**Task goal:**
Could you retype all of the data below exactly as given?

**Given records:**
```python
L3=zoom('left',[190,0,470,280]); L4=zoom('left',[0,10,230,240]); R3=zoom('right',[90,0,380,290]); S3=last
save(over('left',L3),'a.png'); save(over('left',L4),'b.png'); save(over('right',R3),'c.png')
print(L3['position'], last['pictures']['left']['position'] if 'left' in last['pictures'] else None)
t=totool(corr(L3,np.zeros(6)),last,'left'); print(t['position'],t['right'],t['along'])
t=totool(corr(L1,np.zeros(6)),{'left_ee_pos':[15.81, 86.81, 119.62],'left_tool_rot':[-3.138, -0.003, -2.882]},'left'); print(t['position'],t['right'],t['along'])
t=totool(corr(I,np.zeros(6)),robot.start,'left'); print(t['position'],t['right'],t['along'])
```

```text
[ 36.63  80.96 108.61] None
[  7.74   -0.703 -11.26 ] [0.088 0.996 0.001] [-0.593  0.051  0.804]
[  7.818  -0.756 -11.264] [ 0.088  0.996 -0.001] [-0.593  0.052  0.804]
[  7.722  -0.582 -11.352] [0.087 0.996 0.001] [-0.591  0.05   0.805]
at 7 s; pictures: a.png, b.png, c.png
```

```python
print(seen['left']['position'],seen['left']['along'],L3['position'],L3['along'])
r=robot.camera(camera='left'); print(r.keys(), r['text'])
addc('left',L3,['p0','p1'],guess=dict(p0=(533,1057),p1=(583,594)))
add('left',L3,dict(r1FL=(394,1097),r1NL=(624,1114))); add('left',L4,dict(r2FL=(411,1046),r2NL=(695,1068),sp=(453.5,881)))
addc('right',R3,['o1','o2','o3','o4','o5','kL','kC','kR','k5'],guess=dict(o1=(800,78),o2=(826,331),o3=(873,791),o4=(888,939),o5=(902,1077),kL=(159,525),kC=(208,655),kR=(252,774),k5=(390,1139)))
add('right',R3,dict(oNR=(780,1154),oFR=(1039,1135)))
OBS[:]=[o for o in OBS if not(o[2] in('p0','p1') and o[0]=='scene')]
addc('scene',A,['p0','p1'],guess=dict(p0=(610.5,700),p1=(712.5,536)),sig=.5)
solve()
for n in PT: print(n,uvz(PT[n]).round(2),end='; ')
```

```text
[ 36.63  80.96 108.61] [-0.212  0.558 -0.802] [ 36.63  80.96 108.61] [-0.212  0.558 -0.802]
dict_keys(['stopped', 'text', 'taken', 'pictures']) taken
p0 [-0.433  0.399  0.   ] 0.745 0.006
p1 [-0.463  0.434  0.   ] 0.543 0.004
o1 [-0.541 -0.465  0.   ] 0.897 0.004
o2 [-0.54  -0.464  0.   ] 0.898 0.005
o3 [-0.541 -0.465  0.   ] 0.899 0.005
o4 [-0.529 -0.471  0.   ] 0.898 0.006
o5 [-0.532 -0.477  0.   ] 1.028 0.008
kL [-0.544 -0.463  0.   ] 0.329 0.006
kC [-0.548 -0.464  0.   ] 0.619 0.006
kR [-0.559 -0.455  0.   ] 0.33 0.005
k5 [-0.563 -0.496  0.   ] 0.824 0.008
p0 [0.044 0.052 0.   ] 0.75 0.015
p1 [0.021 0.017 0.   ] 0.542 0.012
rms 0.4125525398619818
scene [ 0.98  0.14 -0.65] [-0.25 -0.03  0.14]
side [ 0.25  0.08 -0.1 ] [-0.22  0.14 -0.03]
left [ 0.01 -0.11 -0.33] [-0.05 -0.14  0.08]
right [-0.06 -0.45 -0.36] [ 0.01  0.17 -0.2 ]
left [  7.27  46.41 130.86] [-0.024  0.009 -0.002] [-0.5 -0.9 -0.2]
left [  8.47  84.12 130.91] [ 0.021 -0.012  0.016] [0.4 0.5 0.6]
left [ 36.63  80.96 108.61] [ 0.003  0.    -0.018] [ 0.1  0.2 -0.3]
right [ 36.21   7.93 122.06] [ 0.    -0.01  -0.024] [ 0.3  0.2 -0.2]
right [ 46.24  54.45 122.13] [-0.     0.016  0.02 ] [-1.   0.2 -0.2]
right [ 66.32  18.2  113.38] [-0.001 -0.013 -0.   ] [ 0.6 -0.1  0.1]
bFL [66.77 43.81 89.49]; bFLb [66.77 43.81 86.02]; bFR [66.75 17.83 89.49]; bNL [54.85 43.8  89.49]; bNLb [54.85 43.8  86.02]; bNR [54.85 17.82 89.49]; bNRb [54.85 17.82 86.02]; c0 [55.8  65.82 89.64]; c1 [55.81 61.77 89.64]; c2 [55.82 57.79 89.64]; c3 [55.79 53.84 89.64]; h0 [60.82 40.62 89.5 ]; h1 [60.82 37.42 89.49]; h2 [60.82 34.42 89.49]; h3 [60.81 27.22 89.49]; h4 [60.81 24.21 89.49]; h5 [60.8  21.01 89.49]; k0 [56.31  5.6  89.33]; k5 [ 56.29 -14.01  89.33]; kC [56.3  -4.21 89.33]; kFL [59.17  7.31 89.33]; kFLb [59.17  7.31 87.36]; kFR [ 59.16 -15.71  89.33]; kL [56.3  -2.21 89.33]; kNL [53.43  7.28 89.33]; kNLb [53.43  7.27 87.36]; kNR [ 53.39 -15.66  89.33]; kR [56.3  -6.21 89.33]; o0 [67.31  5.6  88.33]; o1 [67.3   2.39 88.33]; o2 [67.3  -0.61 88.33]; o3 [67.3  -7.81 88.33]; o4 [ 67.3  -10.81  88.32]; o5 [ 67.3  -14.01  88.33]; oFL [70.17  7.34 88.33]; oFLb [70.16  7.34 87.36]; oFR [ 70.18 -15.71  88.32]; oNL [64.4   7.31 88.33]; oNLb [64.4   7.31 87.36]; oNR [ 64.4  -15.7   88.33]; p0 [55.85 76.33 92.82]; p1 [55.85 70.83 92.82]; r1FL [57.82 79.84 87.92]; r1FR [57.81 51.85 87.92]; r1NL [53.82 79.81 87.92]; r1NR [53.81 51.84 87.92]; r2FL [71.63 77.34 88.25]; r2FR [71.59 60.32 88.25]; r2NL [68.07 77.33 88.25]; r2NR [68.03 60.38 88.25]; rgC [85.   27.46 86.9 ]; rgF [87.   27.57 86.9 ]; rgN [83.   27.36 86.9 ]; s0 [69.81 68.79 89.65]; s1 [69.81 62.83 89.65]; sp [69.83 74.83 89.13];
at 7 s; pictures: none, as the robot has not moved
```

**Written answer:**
```python
L3=zoom('left',[190,0,470,280]); L4=zoom('left',[0,10,230,240]); R3=zoom('right',[90,0,380,290]); S3=last
save(over('left',L3),'a.png'); save(over('left',L4),'b.png'); save(over('right',R3),'c.png')
print(L3['position'], last['pictures']['left']['position'] if 'left' in last['pictures'] else None)
t=totool(corr(L3,np.zeros(6)),last,'left'); print(t['position'],t['right'],t['along'])
t=totool(corr(L1,np.zeros(6)),{'left_ee_pos':[15.81, 86.81, 119.62],'left_tool_rot':[-3.138, -0.003, -2.882]},'left'); print(t['position'],t['right'],t['along'])
t=totool(corr(I,np.zeros(6)),robot.start,'left'); print(t['position'],t['right'],t['along'])
```

```text
[ 36.63  80.96 108.61] None
[  7.74   -0.703 -11.26 ] [0.088 0.996 0.001] [-0.593  0.051  0.804]
[  7.818  -0.756 -11.264] [ 0.088  0.996 -0.001] [-0.593  0.052  0.804]
[  7.722  -0.582 -11.352] [0.087 0.996 0.001] [-0.591  0.05   0.805]
at 7 s; pictures: a.png, b.png, c.png
```

```python
print(seen['left']['position'],seen['left']['along'],L3['position'],L3['along'])
r=robot.camera(camera='left'); print(r.keys(), r['text'])
addc('left',L3,['p0','p1'],guess=dict(p0=(533,1057),p1=(583,594)))
add('left',L3,dict(r1FL=(394,1097),r1NL=(624,1114))); add('left',L4,dict(r2FL=(411,1046),r2NL=(695,1068),sp=(453.5,881)))
addc('right',R3,['o1','o2','o3','o4','o5','kL','kC','kR','k5'],guess=dict(o1=(800,78),o2=(826,331),o3=(873,791),o4=(888,939),o5=(902,1077),kL=(159,525),kC=(208,655),kR=(252,774),k5=(390,1139)))
add('right',R3,dict(oNR=(780,1154),oFR=(1039,1135)))
OBS[:]=[o for o in OBS if not(o[2] in('p0','p1') and o[0]=='scene')]
addc('scene',A,['p0','p1'],guess=dict(p0=(610.5,700),p1=(712.5,536)),sig=.5)
solve()
for n in PT: print(n,uvz(PT[n]).round(2),end='; ')
```

```text
[ 36.63  80.96 108.61] [-0.212  0.558 -0.802] [ 36.63  80.96 108.61] [-0.212  0.558 -0.802]
dict_keys(['stopped', 'text', 'taken', 'pictures']) taken
p0 [-0.433  0.399  0.   ] 0.745 0.006
p1 [-0.463  0.434  0.   ] 0.543 0.004
o1 [-0.541 -0.465  0.   ] 0.897 0.004
o2 [-0.54  -0.464  0.   ] 0.898 0.005
o3 [-0.541 -0.465  0.   ] 0.899 0.005
o4 [-0.529 -0.471  0.   ] 0.898 0.006
o5 [-0.532 -0.477  0.   ] 1.028 0.008
kL [-0.544 -0.463  0.   ] 0.329 0.006
kC [-0.548 -0.464  0.   ] 0.619 0.006
kR [-0.559 -0.455  0.   ] 0.33 0.005
k5 [-0.563 -0.496  0.   ] 0.824 0.008
p0 [0.044 0.052 0.   ] 0.75 0.015
p1 [0.021 0.017 0.   ] 0.542 0.012
rms 0.4125525398619818
scene [ 0.98  0.14 -0.65] [-0.25 -0.03  0.14]
side [ 0.25  0.08 -0.1 ] [-0.22  0.14 -0.03]
left [ 0.01 -0.11 -0.33] [-0.05 -0.14  0.08]
right [-0.06 -0.45 -0.36] [ 0.01  0.17 -0.2 ]
left [  7.27  46.41 130.86] [-0.024  0.009 -0.002] [-0.5 -0.9 -0.2]
left [  8.47  84.12 130.91] [ 0.021 -0.012  0.016] [0.4 0.5 0.6]
left [ 36.63  80.96 108.61] [ 0.003  0.    -0.018] [ 0.1  0.2 -0.3]
right [ 36.21   7.93 122.06] [ 0.    -0.01  -0.024] [ 0.3  0.2 -0.2]
right [ 46.24  54.45 122.13] [-0.     0.016  0.02 ] [-1.   0.2 -0.2]
right [ 66.32  18.2  113.38] [-0.001 -0.013 -0.   ] [ 0.6 -0.1  0.1]
bFL [66.77 43.81 89.49]; bFLb [66.77 43.81 86.02]; bFR [66.75 17.83 89.49]; bNL [54.85 43.8  89.49]; bNLb [54.85 43.8  86.02]; bNR [54.85 17.82 89.49]; bNRb [54.85 17.82 86.02]; c0 [55.8  65.82 89.64]; c1 [55.81 61.77 89.64]; c2 [55.82 57.79 89.64]; c3 [55.79 53.84 89.64]; h0 [60.82 40.62 89.5 ]; h1 [60.82 37.42 89.49]; h2 [60.82 34.42 89.49]; h3 [60.81 27.22 89.49]; h4 [60.81 24.21 89.49]; h5 [60.8  21.01 89.49]; k0 [56.31  5.6  89.33]; k5 [ 56.29 -14.01  89.33]; kC [56.3  -4.21 89.33]; kFL [59.17  7.31 89.33]; kFLb [59.17  7.31 87.36]; kFR [ 59.16 -15.71  89.33]; kL [56.3  -2.21 89.33]; kNL [53.43  7.28 89.33]; kNLb [53.43  7.27 87.36]; kNR [ 53.39 -15.66  89.33]; kR [56.3  -6.21 89.33]; o0 [67.31  5.6  88.33]; o1 [67.3   2.39 88.33]; o2 [67.3  -0.61 88.33]; o3 [67.3  -7.81 88.33]; o4 [ 67.3  -10.81  88.32]; o5 [ 67.3  -14.01  88.33]; oFL [70.17  7.34 88.33]; oFLb [70.16  7.34 87.36]; oFR [ 70.18 -15.71  88.32]; oNL [64.4   7.31 88.33]; oNLb [64.4   7.31 87.36]; oNR [ 64.4  -15.7   88.33]; p0 [55.85 76.33 92.82]; p1 [55.85 70.83 92.82]; r1FL [57.82 79.84 87.92]; r1FR [57.81 51.85 87.92]; r1NL [53.82 79.81 87.92]; r1NR [53.81 51.84 87.92]; r2FL [71.63 77.34 88.25]; r2FR [71.59 60.32 88.25]; r2NL [68.07 77.33 88.25]; r2NR [68.03 60.38 88.25]; rgC [85.   27.46 86.9 ]; rgF [87.   27.57 86.9 ]; rgN [83.   27.36 86.9 ]; s0 [69.81 68.79 89.65]; s1 [69.81 62.83 89.65]; sp [69.83 74.83 89.13];
at 7 s; pictures: none, as the robot has not moved
```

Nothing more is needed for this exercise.